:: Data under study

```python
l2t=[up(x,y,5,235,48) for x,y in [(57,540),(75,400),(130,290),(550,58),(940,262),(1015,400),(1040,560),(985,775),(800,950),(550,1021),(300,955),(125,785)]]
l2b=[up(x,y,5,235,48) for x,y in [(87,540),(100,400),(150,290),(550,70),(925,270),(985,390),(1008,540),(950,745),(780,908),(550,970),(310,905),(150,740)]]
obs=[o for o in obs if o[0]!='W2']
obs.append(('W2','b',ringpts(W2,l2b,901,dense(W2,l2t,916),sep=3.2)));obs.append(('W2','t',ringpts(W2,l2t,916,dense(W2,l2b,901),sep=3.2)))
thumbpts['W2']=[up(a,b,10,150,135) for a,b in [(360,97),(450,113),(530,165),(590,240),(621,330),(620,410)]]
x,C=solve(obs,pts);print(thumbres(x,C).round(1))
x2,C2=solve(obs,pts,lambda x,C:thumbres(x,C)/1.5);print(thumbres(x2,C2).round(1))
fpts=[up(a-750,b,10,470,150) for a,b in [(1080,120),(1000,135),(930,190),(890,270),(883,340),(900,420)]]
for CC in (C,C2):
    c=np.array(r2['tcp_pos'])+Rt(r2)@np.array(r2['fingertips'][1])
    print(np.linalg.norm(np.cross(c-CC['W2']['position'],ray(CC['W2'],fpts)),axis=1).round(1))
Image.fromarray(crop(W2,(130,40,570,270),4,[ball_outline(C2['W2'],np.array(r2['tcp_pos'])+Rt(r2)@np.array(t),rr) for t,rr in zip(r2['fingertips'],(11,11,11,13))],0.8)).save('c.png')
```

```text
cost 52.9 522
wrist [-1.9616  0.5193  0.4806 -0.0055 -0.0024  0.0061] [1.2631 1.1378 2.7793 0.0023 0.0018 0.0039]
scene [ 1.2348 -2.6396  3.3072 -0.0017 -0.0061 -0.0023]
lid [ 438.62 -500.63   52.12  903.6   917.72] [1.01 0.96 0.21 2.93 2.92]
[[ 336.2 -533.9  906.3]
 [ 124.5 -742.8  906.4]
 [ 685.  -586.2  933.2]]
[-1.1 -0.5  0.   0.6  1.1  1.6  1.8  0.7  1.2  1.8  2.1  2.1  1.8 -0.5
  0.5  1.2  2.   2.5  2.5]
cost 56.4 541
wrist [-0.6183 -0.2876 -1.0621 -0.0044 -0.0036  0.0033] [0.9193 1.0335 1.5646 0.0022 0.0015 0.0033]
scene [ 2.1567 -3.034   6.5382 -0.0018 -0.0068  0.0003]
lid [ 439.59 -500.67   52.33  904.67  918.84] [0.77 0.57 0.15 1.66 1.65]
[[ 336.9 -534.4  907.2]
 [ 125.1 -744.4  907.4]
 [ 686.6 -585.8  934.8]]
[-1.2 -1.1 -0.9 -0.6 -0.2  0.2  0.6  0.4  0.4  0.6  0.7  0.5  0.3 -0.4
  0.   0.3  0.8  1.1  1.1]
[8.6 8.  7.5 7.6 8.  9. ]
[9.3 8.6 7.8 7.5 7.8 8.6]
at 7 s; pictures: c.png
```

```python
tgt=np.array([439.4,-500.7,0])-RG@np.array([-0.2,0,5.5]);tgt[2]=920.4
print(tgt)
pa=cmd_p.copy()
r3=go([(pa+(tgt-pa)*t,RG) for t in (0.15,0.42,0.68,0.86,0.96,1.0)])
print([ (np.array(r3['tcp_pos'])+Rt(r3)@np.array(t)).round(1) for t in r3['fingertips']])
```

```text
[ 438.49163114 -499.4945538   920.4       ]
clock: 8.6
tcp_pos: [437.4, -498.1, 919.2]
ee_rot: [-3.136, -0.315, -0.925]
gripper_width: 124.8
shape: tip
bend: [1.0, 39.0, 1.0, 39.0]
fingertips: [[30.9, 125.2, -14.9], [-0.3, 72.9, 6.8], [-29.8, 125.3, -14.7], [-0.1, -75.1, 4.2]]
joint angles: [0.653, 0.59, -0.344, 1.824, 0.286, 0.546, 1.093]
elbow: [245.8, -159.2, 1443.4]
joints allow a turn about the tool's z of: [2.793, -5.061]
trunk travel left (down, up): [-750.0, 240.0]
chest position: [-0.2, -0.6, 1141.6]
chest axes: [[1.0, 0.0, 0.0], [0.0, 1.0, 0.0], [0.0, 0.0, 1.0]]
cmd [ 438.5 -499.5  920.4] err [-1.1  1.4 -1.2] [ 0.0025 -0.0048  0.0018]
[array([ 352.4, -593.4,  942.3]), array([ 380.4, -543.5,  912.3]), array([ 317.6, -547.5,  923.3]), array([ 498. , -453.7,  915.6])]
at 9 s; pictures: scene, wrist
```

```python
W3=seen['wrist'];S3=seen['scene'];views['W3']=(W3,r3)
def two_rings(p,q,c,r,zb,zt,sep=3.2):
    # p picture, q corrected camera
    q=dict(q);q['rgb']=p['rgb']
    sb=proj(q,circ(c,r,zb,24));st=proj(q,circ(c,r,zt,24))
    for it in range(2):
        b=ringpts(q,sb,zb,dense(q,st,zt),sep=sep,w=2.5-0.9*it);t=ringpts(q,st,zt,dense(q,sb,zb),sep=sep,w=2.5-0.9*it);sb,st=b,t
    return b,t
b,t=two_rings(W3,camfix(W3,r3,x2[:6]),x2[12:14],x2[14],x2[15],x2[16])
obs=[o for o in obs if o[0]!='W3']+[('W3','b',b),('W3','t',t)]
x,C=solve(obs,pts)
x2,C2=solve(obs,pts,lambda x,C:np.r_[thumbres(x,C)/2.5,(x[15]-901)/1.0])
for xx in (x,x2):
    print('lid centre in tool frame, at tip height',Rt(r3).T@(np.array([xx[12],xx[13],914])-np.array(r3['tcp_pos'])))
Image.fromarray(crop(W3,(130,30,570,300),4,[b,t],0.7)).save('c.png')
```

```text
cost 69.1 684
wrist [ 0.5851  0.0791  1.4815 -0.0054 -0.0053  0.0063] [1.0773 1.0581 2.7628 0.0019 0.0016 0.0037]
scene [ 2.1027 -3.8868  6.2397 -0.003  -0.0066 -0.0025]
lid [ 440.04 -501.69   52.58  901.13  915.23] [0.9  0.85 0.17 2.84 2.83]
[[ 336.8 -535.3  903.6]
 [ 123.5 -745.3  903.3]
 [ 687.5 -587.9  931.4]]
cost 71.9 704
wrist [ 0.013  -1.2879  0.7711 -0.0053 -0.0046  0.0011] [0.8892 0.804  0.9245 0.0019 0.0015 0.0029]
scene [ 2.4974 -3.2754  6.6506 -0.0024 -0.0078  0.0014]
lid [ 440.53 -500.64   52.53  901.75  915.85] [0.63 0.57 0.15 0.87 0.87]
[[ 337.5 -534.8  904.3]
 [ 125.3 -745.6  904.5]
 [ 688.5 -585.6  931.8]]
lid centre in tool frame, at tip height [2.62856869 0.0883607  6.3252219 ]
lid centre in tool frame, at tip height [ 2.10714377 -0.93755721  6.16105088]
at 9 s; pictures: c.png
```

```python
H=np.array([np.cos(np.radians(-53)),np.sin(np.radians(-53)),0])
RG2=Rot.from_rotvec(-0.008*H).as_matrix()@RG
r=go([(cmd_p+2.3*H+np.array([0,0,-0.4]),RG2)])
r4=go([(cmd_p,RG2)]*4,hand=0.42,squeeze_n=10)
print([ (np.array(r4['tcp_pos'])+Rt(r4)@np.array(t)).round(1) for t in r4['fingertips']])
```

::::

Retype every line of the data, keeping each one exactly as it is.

```python
l2t=[up(x,y,5,235,48) for x,y in [(57,540),(75,400),(130,290),(550,58),(940,262),(1015,400),(1040,560),(985,775),(800,950),(550,1021),(300,955),(125,785)]]
l2b=[up(x,y,5,235,48) for x,y in [(87,540),(100,400),(150,290),(550,70),(925,270),(985,390),(1008,540),(950,745),(780,908),(550,970),(310,905),(150,740)]]
obs=[o for o in obs if o[0]!='W2']
obs.append(('W2','b',ringpts(W2,l2b,901,dense(W2,l2t,916),sep=3.2)));obs.append(('W2','t',ringpts(W2,l2t,916,dense(W2,l2b,901),sep=3.2)))
thumbpts['W2']=[up(a,b,10,150,135) for a,b in [(360,97),(450,113),(530,165),(590,240),(621,330),(620,410)]]
x,C=solve(obs,pts);print(thumbres(x,C).round(1))
x2,C2=solve(obs,pts,lambda x,C:thumbres(x,C)/1.5);print(thumbres(x2,C2).round(1))
fpts=[up(a-750,b,10,470,150) for a,b in [(1080,120),(1000,135),(930,190),(890,270),(883,340),(900,420)]]
for CC in (C,C2):
    c=np.array(r2['tcp_pos'])+Rt(r2)@np.array(r2['fingertips'][1])
    print(np.linalg.norm(np.cross(c-CC['W2']['position'],ray(CC['W2'],fpts)),axis=1).round(1))
Image.fromarray(crop(W2,(130,40,570,270),4,[ball_outline(C2['W2'],np.array(r2['tcp_pos'])+Rt(r2)@np.array(t),rr) for t,rr in zip(r2['fingertips'],(11,11,11,13))],0.8)).save('c.png')
```

```text
cost 52.9 522
wrist [-1.9616  0.5193  0.4806 -0.0055 -0.0024  0.0061] [1.2631 1.1378 2.7793 0.0023 0.0018 0.0039]
scene [ 1.2348 -2.6396  3.3072 -0.0017 -0.0061 -0.0023]
lid [ 438.62 -500.63   52.12  903.6   917.72] [1.01 0.96 0.21 2.93 2.92]
[[ 336.2 -533.9  906.3]
 [ 124.5 -742.8  906.4]
 [ 685.  -586.2  933.2]]
[-1.1 -0.5  0.   0.6  1.1  1.6  1.8  0.7  1.2  1.8  2.1  2.1  1.8 -0.5
  0.5  1.2  2.   2.5  2.5]
cost 56.4 541
wrist [-0.6183 -0.2876 -1.0621 -0.0044 -0.0036  0.0033] [0.9193 1.0335 1.5646 0.0022 0.0015 0.0033]
scene [ 2.1567 -3.034   6.5382 -0.0018 -0.0068  0.0003]
lid [ 439.59 -500.67   52.33  904.67  918.84] [0.77 0.57 0.15 1.66 1.65]
[[ 336.9 -534.4  907.2]
 [ 125.1 -744.4  907.4]
 [ 686.6 -585.8  934.8]]
[-1.2 -1.1 -0.9 -0.6 -0.2  0.2  0.6  0.4  0.4  0.6  0.7  0.5  0.3 -0.4
  0.   0.3  0.8  1.1  1.1]
[8.6 8.  7.5 7.6 8.  9. ]
[9.3 8.6 7.8 7.5 7.8 8.6]
at 7 s; pictures: c.png
```

```python
tgt=np.array([439.4,-500.7,0])-RG@np.array([-0.2,0,5.5]);tgt[2]=920.4
print(tgt)
pa=cmd_p.copy()
r3=go([(pa+(tgt-pa)*t,RG) for t in (0.15,0.42,0.68,0.86,0.96,1.0)])
print([ (np.array(r3['tcp_pos'])+Rt(r3)@np.array(t)).round(1) for t in r3['fingertips']])
```

```text
[ 438.49163114 -499.4945538   920.4       ]
clock: 8.6
tcp_pos: [437.4, -498.1, 919.2]
ee_rot: [-3.136, -0.315, -0.925]
gripper_width: 124.8
shape: tip
bend: [1.0, 39.0, 1.0, 39.0]
fingertips: [[30.9, 125.2, -14.9], [-0.3, 72.9, 6.8], [-29.8, 125.3, -14.7], [-0.1, -75.1, 4.2]]
joint angles: [0.653, 0.59, -0.344, 1.824, 0.286, 0.546, 1.093]
elbow: [245.8, -159.2, 1443.4]
joints allow a turn about the tool's z of: [2.793, -5.061]
trunk travel left (down, up): [-750.0, 240.0]
chest position: [-0.2, -0.6, 1141.6]
chest axes: [[1.0, 0.0, 0.0], [0.0, 1.0, 0.0], [0.0, 0.0, 1.0]]
cmd [ 438.5 -499.5  920.4] err [-1.1  1.4 -1.2] [ 0.0025 -0.0048  0.0018]
[array([ 352.4, -593.4,  942.3]), array([ 380.4, -543.5,  912.3]), array([ 317.6, -547.5,  923.3]), array([ 498. , -453.7,  915.6])]
at 9 s; pictures: scene, wrist
```

```python
W3=seen['wrist'];S3=seen['scene'];views['W3']=(W3,r3)
def two_rings(p,q,c,r,zb,zt,sep=3.2):
    # p picture, q corrected camera
    q=dict(q);q['rgb']=p['rgb']
    sb=proj(q,circ(c,r,zb,24));st=proj(q,circ(c,r,zt,24))
    for it in range(2):
        b=ringpts(q,sb,zb,dense(q,st,zt),sep=sep,w=2.5-0.9*it);t=ringpts(q,st,zt,dense(q,sb,zb),sep=sep,w=2.5-0.9*it);sb,st=b,t
    return b,t
b,t=two_rings(W3,camfix(W3,r3,x2[:6]),x2[12:14],x2[14],x2[15],x2[16])
obs=[o for o in obs if o[0]!='W3']+[('W3','b',b),('W3','t',t)]
x,C=solve(obs,pts)
x2,C2=solve(obs,pts,lambda x,C:np.r_[thumbres(x,C)/2.5,(x[15]-901)/1.0])
for xx in (x,x2):
    print('lid centre in tool frame, at tip height',Rt(r3).T@(np.array([xx[12],xx[13],914])-np.array(r3['tcp_pos'])))
Image.fromarray(crop(W3,(130,30,570,300),4,[b,t],0.7)).save('c.png')
```

```text
cost 69.1 684
wrist [ 0.5851  0.0791  1.4815 -0.0054 -0.0053  0.0063] [1.0773 1.0581 2.7628 0.0019 0.0016 0.0037]
scene [ 2.1027 -3.8868  6.2397 -0.003  -0.0066 -0.0025]
lid [ 440.04 -501.69   52.58  901.13  915.23] [0.9  0.85 0.17 2.84 2.83]
[[ 336.8 -535.3  903.6]
 [ 123.5 -745.3  903.3]
 [ 687.5 -587.9  931.4]]
cost 71.9 704
wrist [ 0.013  -1.2879  0.7711 -0.0053 -0.0046  0.0011] [0.8892 0.804  0.9245 0.0019 0.0015 0.0029]
scene [ 2.4974 -3.2754  6.6506 -0.0024 -0.0078  0.0014]
lid [ 440.53 -500.64   52.53  901.75  915.85] [0.63 0.57 0.15 0.87 0.87]
[[ 337.5 -534.8  904.3]
 [ 125.3 -745.6  904.5]
 [ 688.5 -585.6  931.8]]
lid centre in tool frame, at tip height [2.62856869 0.0883607  6.3252219 ]
lid centre in tool frame, at tip height [ 2.10714377 -0.93755721  6.16105088]
at 9 s; pictures: c.png
```

```python
H=np.array([np.cos(np.radians(-53)),np.sin(np.radians(-53)),0])
RG2=Rot.from_rotvec(-0.008*H).as_matrix()@RG
r=go([(cmd_p+2.3*H+np.array([0,0,-0.4]),RG2)])
r4=go([(cmd_p,RG2)]*4,hand=0.42,squeeze_n=10)
print([ (np.array(r4['tcp_pos'])+Rt(r4)@np.array(t)).round(1) for t in r4['fingertips']])
```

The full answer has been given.